Asian shares seen consolidating as investor fears ease

MSCI’s broadest index of Asia-Pacific shares outside Japan was little changed in early trade.

Asia stock market
Many emerging market currencies felt the dollar's heat but the Turkish lira jumped 1.6 percent off near four-month lows after investor-friendly deputy prime minister Mehmet Simsek kept his post in the government.

Asian shares are expected to consolidate gains on Tuesday as the Chinese currency and shares show signs of stability, oil prices rebound, and solid US consumption data suggest last week’s sell-off was overdone.

MSCI’s broadest index of Asia-Pacific shares outside Japan was little changed in early trade.

Japan’s Nikkei slipped 1.0 percent after it climbed 7.2 percent on Monday, its biggest daily gain since 2008 which recovered a large portion of its 11 percent slump last week – also its biggest since 2008.

On Monday, European stocks rose 2.9 percent, having shed nearly 10 percent over the last two weeks. US financial markets were closed for a national holiday but globally-traded US stock futures rose 1.5 percent.

“It is partly a reaction after such big falls last week.

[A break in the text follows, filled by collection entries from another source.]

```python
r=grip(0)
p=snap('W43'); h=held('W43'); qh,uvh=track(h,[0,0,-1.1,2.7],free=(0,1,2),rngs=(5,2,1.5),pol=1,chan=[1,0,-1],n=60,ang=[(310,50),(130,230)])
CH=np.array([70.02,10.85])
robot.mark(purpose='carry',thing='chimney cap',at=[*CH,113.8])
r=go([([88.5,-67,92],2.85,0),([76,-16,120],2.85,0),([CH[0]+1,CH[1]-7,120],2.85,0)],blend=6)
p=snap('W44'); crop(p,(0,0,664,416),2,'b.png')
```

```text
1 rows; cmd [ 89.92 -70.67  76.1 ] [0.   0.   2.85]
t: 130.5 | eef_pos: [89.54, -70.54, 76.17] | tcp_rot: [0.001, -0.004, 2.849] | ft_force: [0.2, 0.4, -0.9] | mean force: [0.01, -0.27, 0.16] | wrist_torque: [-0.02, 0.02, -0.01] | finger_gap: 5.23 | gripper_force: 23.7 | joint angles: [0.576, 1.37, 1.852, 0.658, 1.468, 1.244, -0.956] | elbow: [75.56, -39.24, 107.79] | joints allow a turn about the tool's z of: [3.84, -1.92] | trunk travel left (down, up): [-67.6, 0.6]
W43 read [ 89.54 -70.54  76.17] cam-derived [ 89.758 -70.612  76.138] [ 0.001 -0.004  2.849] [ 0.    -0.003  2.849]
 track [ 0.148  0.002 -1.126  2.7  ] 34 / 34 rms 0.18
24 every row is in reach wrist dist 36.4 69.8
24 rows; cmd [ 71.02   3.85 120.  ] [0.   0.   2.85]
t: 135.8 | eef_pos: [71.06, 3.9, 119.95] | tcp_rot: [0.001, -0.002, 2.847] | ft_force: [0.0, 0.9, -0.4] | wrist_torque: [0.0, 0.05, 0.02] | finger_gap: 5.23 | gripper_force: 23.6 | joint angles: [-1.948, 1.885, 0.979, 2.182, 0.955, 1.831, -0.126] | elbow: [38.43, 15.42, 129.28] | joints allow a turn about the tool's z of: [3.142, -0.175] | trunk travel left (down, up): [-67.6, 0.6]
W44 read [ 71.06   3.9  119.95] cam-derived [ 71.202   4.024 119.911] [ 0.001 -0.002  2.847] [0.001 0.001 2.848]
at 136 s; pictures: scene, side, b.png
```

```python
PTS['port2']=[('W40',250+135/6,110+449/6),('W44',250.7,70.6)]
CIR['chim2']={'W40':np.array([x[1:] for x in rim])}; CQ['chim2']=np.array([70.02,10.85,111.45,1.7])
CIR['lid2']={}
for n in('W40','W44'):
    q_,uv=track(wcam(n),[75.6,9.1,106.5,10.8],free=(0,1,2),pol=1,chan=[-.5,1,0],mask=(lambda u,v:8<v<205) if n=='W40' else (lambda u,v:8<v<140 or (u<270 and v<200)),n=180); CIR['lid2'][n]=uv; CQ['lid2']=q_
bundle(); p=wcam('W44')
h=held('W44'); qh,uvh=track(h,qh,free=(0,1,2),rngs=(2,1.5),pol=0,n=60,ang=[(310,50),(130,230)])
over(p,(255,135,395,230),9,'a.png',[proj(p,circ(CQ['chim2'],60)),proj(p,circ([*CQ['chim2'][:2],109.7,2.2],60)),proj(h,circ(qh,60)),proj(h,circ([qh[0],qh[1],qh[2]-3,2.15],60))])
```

Solid US data is also improving investor sentiment given that they are counting on US growth to lead the global economy,” said Hirokazu Kabeya, chief global strategist at Daiwa Securities.

US retail sales data published on Friday showing firm growth allayed fears – at least for now – that the U.S. economy could be dragged into recession as growth stumbles in many parts of the world.

Sentiment on the US currency also improved, with the dollar rising to 114.50 yen, recovering further from a 15-month low of 110.985 touched on Thursday.

The euro also eased to as low as $1.1128 on Monday, retreating from Thursday’s 3 1/2-month high of $1.1377, and last stood at $1.1166.

The common currency was also driven lower by remarks from European Central Bank President Mario Draghi that the bank is ready to ease policy further in March.

Gold also fell 2.2 percent on Monday, its biggest fall in almost seven months, slipping further from Thursday’s one-year peak of $1,262.90 per ounce as safe-haven buying in the precious metal in recent weeks was rolled back.

The yuan was little changed at 6.4457 to the dollar in offshore trade after the People’s Bank of China (PBOC) on Monday set the midpoint rate at the highest level in over a month, easing worries about further devaluation.

Chinese mainland shares shrugged off the turmoil in global shares which occurred over the Lunar New Year holiday, with the Shanghai composite index slipping just 0.6 percent.

Oil prices gained on news of a rare private meeting of top officials from the world’s biggest oil producers spurred speculation of an eventual deal to tackle a deep supply glut.

Global benchmark Brent futures rose to $34.01 a barrel, rising to their highest level in a week. US crude futures also jumped back above $30.